By Michelle Nichols
UNITED NATIONS (Reuters) -The 193-member United Nations General Assembly on Friday said it will allow Ukraine's President Volodymyr Zelenskiy to address the annual gathering of world leaders next week with a pre-recorded video.
The decision was adopted with 101 votes in favor, 7 votes against and 19 abstentions. Russia, Belarus, Cuba, North Korea, Eritrea, Nicaragua and Syria opposed the move.
Ukraine's U.N. mission had argued that Zelenskiy "cannot participate in-person at the meetings of the General Assembly due to ongoing Russian aggression against Ukraine."
Russia's deputy U.N. Ambassador Dmitry Polyanskiy said Moscow was always in favor of "in-person diplomacy at the UN," but accused his Western counterparts of double standards.
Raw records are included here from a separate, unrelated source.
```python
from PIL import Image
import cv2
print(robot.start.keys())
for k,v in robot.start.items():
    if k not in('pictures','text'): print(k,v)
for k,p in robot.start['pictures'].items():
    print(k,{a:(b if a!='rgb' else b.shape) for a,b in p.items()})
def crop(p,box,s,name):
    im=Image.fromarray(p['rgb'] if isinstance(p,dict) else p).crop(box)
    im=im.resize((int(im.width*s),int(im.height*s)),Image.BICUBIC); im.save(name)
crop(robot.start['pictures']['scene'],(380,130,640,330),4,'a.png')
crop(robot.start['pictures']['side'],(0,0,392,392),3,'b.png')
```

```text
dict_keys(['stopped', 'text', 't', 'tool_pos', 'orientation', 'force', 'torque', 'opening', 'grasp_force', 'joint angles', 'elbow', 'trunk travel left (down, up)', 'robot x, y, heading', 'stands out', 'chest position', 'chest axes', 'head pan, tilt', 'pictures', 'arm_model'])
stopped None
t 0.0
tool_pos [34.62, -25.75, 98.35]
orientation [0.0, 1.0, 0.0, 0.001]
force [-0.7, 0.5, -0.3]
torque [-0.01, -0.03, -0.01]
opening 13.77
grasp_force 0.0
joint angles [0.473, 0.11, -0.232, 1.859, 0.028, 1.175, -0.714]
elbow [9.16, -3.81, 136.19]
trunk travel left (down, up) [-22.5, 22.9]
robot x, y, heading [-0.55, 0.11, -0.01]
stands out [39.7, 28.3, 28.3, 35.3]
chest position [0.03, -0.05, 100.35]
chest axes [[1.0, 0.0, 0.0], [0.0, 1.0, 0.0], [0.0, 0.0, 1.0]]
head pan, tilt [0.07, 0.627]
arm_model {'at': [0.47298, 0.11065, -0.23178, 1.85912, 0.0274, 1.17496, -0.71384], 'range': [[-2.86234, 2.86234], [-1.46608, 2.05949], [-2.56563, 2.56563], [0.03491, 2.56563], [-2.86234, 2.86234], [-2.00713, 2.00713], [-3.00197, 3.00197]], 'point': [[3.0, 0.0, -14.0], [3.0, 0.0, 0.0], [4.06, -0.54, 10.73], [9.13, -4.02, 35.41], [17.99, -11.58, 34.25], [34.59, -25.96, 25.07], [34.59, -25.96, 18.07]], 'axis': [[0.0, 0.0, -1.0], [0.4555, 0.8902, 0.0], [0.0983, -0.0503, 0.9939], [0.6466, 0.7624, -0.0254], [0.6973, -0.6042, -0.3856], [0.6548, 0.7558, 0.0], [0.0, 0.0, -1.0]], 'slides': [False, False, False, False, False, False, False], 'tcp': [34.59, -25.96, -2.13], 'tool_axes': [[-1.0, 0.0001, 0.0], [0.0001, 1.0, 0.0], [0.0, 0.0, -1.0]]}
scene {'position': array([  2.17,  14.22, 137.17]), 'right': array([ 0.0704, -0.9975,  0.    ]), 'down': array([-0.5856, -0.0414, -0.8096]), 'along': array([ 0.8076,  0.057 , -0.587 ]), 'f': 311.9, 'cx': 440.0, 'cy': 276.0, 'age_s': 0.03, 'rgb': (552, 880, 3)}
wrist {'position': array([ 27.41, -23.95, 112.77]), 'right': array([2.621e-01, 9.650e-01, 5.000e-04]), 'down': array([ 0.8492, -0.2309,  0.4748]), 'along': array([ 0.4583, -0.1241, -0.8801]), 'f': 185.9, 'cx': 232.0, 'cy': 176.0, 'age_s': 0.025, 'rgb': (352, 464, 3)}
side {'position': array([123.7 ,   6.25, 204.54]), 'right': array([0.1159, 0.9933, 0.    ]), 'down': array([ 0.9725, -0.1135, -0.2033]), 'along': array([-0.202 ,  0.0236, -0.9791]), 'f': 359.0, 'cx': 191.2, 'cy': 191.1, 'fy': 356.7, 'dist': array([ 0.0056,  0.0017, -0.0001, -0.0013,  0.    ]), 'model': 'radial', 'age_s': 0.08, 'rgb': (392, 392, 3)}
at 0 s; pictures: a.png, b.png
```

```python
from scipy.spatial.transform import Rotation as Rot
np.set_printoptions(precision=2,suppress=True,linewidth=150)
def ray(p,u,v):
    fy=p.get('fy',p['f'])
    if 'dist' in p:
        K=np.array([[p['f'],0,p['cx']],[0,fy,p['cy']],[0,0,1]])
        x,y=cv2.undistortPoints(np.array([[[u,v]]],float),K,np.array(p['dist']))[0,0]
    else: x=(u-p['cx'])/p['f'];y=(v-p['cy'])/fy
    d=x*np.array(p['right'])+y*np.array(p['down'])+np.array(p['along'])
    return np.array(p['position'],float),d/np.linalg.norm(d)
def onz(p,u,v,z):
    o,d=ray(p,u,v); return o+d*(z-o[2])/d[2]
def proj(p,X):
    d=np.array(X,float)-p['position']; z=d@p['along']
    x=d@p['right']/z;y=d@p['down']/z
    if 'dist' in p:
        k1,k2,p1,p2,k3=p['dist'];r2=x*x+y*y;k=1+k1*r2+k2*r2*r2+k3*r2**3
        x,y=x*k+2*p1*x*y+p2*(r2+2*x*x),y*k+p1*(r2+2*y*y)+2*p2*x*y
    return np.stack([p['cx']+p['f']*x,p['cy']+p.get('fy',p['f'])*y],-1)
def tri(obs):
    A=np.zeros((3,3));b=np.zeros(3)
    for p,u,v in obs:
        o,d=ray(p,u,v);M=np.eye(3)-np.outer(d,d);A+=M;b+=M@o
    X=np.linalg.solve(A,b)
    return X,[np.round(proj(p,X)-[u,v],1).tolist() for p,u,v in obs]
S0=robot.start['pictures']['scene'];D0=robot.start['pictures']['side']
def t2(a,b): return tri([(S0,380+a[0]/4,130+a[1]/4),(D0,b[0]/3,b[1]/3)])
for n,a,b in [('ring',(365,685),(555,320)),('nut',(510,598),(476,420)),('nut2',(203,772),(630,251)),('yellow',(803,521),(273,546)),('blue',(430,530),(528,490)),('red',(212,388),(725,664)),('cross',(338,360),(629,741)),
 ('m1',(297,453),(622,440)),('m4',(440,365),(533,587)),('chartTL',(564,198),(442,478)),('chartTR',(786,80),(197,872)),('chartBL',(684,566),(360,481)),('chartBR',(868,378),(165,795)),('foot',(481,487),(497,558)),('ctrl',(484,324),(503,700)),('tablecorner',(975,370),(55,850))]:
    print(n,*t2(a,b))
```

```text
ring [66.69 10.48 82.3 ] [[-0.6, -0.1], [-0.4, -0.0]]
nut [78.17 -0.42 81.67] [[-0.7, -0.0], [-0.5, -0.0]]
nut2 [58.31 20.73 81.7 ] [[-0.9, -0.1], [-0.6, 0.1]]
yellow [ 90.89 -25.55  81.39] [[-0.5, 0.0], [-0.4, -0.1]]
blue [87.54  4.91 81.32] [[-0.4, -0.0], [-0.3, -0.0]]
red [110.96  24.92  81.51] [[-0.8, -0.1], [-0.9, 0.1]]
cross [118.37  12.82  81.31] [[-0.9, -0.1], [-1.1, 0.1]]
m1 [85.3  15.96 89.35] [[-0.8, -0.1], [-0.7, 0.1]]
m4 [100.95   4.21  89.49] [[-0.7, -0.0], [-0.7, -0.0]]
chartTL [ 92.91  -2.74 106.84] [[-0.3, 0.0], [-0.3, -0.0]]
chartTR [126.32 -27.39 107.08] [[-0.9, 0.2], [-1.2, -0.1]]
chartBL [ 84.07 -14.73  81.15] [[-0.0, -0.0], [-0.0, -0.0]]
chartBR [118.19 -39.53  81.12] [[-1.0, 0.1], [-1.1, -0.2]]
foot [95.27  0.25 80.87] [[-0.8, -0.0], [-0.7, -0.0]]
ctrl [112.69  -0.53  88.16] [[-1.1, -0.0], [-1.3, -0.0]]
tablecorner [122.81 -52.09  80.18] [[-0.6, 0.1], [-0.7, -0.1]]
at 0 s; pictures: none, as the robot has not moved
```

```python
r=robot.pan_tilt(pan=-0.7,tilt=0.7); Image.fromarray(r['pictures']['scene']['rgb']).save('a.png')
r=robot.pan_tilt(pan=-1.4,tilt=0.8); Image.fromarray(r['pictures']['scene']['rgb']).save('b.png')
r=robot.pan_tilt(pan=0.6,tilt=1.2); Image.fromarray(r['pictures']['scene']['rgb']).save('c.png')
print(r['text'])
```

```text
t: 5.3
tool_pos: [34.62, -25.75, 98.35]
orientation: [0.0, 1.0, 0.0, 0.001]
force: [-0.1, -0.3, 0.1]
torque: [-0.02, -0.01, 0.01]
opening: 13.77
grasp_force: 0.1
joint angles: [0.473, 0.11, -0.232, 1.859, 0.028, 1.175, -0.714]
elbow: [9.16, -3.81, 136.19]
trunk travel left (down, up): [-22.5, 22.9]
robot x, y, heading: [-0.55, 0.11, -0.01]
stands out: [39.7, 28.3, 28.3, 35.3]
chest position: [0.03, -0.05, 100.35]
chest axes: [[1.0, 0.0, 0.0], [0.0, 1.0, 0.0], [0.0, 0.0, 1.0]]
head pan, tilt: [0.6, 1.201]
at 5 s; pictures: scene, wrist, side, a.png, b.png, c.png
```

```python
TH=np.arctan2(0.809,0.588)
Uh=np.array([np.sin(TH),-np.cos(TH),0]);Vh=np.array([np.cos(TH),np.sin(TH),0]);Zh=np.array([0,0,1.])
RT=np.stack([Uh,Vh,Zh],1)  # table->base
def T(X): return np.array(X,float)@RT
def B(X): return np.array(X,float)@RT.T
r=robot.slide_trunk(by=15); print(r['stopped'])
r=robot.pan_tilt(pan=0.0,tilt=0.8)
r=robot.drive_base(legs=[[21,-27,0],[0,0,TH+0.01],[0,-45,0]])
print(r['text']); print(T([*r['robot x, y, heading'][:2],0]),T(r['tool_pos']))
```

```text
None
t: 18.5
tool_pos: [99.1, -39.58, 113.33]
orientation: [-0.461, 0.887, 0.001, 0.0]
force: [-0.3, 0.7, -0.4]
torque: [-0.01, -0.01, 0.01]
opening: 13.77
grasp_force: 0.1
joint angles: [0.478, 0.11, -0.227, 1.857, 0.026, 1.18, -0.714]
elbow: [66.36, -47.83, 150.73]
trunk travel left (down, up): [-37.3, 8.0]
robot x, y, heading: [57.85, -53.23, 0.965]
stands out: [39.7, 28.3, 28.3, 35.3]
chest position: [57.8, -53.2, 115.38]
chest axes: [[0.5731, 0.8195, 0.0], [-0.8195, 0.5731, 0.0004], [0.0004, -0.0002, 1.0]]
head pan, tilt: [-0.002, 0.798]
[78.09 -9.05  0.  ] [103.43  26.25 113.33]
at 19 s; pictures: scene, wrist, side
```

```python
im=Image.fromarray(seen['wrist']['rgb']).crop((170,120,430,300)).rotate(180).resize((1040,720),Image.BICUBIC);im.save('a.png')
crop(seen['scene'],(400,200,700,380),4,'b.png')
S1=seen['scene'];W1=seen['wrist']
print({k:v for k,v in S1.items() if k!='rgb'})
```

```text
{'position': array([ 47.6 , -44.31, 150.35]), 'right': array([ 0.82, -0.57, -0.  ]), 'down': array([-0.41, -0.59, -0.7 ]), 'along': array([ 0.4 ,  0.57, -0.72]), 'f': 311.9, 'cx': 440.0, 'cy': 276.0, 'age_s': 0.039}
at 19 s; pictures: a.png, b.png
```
"This is at a time where the representatives of African countries, who frequently encounter similar difficulties when it comes to arriving in New York ... have been refused this similar right," Polyanskiy told the General Assembly on Friday.
Russian ally Belarus attempted to amend the decision to strip out any reference to Ukraine and essentially allow any world leaders to address this year's U.N. gathering via video. It was defeated, receiving only 23 votes in favor and 67 votes against, while 27 states abstained.
For the past two years world leaders have been allowed to submit video statements because of the COVID-19 pandemic, but this year they are expected to travel to New York to speak in the U.N. General Assembly chamber.
Within a week of Russia's Feb. 24 invasion of its neighbor Ukraine, nearly three-quarters of the General Assembly voted to reprimand Moscow and demand it withdraw its troops. Three weeks ago it again overwhelmingly denounced Russia for creating a "dire" humanitarian situation.
On Friday, Ukrainian officials provided more details of what they said was a mass burial site with hundreds of bodies in territory recaptured from Russian forces. Zelenskiy called the discovery proof of war crimes by Russia. Moscow denies that its forces have committed war crimes.